By the time Armitage composed himself, the girl was long gone.
Out of the corner of his eye he noticed Billy attempting to sneak away. Keen to reassert his position as the Terrifying One, he extended an arm and grabbed Billy by the collar.
‘You get back here!’ he bellowed, in a voice he was ashamed to realise was an attempt to impersonate the Terrifying Granny. He coughed, trying to remember what his own voice sounded like, and said, ‘Who was that girl? The one who ran away?’
‘I . . . I don’t know,’ replied Billy. ‘I think she must work for the police. She stole the lorry. I tried to stop her.’
Armitage gave Billy his are-you-lying? stare, so Billy gave Armitage a what-do-you-mean-lying-I’m-just-an-innocent-boy-who-always-does-what-he’s-told blink. Armitage gave Billy a you’re-not-as-innocent-as-you-look gaze which Billy met with a but-why-on-earth-would-I-disobey-you-my-beloved-step-father? shrug.
‘The police don’t work like that,’ snapped Armitage, giving his chin a menacing stroke. ‘But I think I know who does.’ He glanced at the spot where Granny had been moments earlier.
‘Who?’
‘She duped you. She was an infiltrator!’
‘An infilwhator?’
‘An infiltrator! She was sent to sabotage us!’
‘Sabowhat us?’
‘She was a spy! A double agent! A mole! A rat!’
‘A mole and a rat?’
‘She was working for someone, and whoever sent her knew that you were our weak point.’
‘Sent? By who?’
‘You don’t get to my position in the entertainment industry without making a fair few enemies along the way. But I think I know whose fingerprints were on this one.’
‘What do you mean?’
‘I’ll tell you another time. Right now we need to run for it.’
‘Am I still in trouble?’
‘Yes. Huge trouble. Enormous. I won’t say this again. No friends!’
‘Because they could be mole-rats?’
‘Exactly. Trust no one. Except me.’
‘Except you?’
‘Except me.’
That night, the circus packed up. They had two departure routines. The usual one, where they stayed the night and carefully stowed everything where it belonged the next morning, and the emergency one, where they just pulled everything down, chucked it into the trucks any old how, and scarpered before it was light. If ever there was an occasion for Plan B, this was it.

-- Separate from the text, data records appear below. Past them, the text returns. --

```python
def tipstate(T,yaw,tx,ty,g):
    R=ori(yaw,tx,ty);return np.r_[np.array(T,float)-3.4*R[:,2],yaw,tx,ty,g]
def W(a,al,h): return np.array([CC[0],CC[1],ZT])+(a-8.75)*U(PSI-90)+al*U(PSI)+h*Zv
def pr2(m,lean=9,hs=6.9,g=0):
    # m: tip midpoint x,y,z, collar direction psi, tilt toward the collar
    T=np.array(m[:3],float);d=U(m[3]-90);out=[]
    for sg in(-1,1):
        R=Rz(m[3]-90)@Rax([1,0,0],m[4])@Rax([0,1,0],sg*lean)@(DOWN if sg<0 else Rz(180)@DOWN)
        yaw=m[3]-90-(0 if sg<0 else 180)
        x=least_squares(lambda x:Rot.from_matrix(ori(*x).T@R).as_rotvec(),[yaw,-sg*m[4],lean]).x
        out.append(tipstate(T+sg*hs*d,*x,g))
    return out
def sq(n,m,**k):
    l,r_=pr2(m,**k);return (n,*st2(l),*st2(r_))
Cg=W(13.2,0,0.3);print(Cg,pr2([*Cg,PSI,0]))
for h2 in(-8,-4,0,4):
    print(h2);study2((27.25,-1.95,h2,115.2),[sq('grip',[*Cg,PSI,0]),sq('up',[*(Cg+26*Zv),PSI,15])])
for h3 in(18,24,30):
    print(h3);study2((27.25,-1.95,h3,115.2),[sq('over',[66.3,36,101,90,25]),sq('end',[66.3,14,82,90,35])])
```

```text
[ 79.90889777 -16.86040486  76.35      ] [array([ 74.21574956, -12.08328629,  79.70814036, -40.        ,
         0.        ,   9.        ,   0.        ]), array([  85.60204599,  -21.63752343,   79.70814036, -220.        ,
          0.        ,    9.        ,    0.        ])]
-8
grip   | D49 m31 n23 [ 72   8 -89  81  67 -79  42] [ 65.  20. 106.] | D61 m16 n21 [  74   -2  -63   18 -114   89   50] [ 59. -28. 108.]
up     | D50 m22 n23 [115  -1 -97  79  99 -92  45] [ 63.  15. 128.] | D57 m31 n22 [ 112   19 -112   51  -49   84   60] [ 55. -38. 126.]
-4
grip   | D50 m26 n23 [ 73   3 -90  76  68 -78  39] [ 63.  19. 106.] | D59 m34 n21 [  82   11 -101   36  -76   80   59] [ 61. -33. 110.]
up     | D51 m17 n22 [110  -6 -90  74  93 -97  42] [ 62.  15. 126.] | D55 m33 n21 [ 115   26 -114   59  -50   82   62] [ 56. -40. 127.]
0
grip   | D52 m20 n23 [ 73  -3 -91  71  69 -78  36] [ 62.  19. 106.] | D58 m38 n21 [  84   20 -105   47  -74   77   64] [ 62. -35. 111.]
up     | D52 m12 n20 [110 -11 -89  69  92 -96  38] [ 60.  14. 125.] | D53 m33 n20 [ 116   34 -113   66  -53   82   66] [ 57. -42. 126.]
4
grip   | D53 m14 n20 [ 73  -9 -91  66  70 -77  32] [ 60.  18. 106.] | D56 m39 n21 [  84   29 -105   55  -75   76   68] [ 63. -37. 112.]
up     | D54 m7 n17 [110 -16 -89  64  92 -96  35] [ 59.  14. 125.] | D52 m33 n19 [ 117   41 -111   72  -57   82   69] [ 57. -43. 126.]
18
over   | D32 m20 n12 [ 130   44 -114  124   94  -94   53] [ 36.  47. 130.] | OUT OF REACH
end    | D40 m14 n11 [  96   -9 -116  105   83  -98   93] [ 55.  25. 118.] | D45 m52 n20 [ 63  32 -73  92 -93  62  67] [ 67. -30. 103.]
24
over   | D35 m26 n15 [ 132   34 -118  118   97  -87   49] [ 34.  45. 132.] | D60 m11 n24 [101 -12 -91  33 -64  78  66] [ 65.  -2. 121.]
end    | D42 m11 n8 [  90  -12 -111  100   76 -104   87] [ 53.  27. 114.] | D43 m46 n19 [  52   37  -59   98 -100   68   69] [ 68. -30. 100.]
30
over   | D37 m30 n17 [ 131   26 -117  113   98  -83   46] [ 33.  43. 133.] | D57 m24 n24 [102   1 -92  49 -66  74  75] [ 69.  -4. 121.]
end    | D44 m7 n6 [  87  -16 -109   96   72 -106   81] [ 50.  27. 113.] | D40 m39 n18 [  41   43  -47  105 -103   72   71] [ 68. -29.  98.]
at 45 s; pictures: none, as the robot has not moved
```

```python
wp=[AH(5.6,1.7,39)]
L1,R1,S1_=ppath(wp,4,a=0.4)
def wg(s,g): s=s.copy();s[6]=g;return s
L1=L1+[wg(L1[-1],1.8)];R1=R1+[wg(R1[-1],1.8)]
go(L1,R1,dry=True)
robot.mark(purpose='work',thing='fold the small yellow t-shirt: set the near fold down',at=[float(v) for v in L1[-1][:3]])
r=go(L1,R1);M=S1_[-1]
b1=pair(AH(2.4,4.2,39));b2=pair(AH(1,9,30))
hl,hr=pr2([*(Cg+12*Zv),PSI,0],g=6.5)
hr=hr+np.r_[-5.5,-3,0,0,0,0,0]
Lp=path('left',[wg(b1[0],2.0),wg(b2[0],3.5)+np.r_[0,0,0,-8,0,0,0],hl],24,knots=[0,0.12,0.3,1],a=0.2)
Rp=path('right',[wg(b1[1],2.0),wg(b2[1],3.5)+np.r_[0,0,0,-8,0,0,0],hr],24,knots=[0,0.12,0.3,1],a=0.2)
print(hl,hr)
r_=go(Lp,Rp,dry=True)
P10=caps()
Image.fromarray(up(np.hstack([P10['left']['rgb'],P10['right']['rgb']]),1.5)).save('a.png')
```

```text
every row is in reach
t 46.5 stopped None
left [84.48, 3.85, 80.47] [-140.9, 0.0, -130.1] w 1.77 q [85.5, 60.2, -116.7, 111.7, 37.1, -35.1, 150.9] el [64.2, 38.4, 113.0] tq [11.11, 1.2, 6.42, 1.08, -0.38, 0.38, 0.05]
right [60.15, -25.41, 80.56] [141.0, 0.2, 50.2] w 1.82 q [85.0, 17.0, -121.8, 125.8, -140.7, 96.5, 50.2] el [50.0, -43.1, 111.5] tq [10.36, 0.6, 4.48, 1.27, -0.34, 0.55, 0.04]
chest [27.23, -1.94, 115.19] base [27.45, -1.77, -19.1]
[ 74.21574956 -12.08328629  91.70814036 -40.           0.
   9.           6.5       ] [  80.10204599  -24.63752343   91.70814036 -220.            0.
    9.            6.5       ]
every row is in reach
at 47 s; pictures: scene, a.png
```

Armitage contemplated rushing back to the thicket and grabbing his bag, but considered it too risky. Someone investigating the post office break-in might still come after them, and he couldn’t risk being caught with the booty.
Besides, he was a master of disguise. He could bide his time, wait until the coast was clear, then slip back into town unnoticed and retrieve the loot. That would be by far the safer option. As he drove away, through the night, Armitage contemplated his costume choices for the task. Travelling folk singer? Traffic warden? Sailor? Chimney sweep? So many options …

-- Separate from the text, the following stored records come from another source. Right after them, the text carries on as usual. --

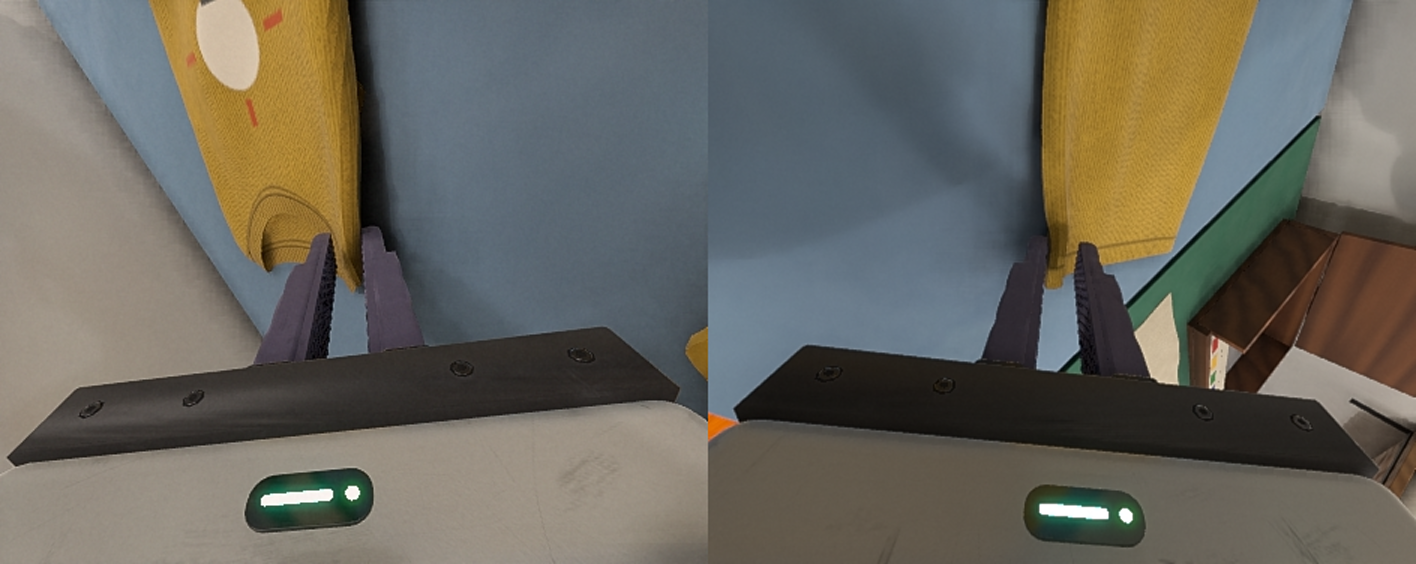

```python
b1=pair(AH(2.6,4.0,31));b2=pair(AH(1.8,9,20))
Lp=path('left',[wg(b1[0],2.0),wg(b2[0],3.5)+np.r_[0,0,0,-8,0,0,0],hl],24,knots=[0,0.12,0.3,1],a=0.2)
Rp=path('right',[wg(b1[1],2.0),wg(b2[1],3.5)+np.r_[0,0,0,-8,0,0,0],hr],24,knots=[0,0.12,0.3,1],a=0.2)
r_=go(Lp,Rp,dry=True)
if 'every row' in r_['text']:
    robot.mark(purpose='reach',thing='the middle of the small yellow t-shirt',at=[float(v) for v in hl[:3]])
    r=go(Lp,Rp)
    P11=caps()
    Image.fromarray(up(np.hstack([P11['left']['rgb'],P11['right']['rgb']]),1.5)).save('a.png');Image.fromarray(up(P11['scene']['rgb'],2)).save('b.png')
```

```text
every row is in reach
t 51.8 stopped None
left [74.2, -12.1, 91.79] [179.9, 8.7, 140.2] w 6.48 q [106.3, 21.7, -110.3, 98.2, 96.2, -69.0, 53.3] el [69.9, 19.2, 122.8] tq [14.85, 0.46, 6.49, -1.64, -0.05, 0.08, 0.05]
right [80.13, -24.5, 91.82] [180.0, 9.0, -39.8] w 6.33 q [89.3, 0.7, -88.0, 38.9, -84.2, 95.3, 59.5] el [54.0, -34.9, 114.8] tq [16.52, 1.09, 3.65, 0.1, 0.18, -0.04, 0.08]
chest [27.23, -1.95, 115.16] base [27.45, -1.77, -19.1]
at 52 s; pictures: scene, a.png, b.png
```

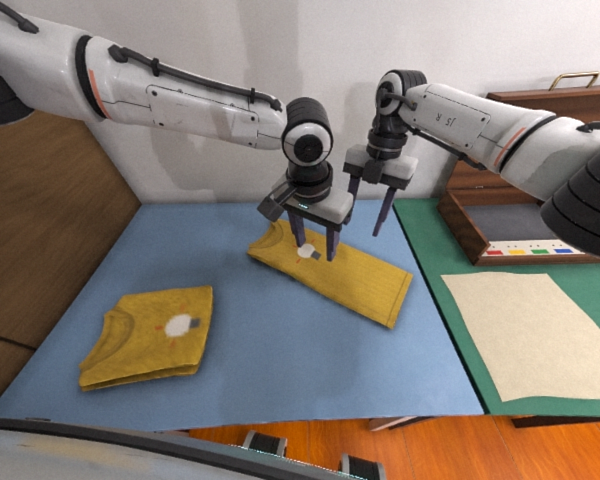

But he had to do it soon. What with wages to pay, animals to feed, vats of baby oil to purchase and costumes to dry clean, there was not much margin for error in the finances of Shank’s Impossible Circus. He needed that money.

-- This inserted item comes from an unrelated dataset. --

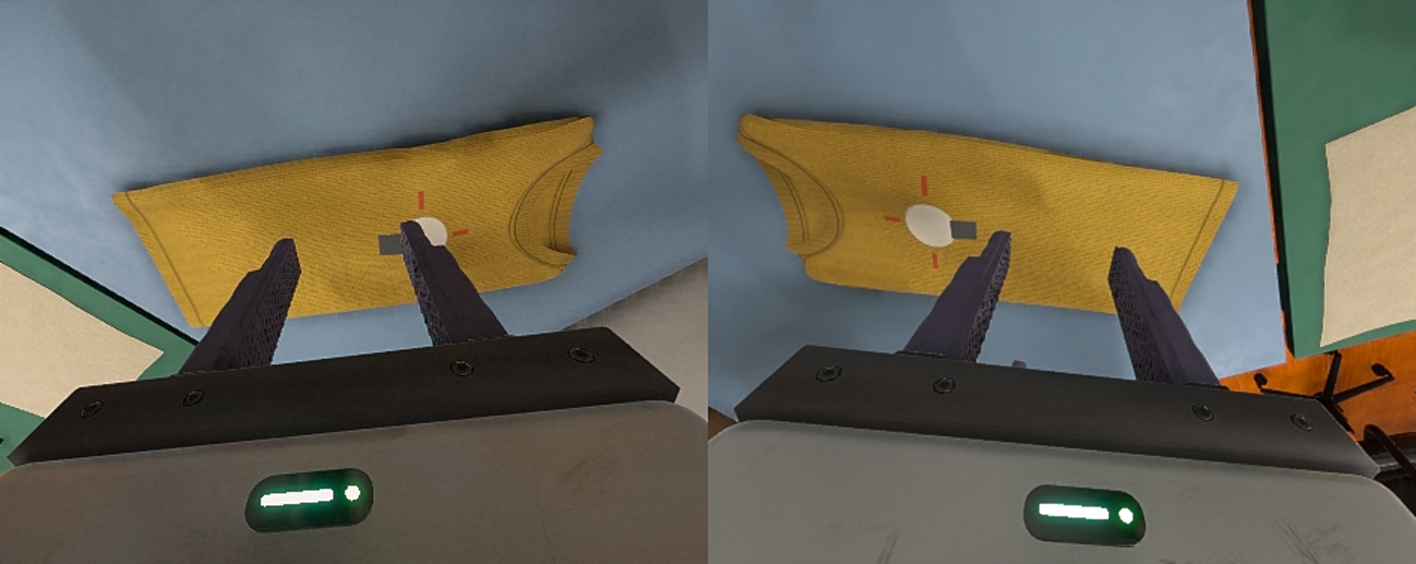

His only fear was that he might bump into the stick-wielding granny again. There was something about her that bothered him, and not just her terrifying stare, either. He could have sworn he knew her from somewhere.
But where?
Armitage usually never felt safer, calmer, more manly, than when at the enormous wheel of his enormous lorry, but tonight the soothing effect of motorised bigness wasn’t working. Ever since setting off, his pulse had been irregular, his breathing had been short, his palms clammy, and his underpants strangely uncomfortable. Why? Because like an endlessly tolling bell, one awful word had been going round and round and round and round his head That word was dooooooooooooom!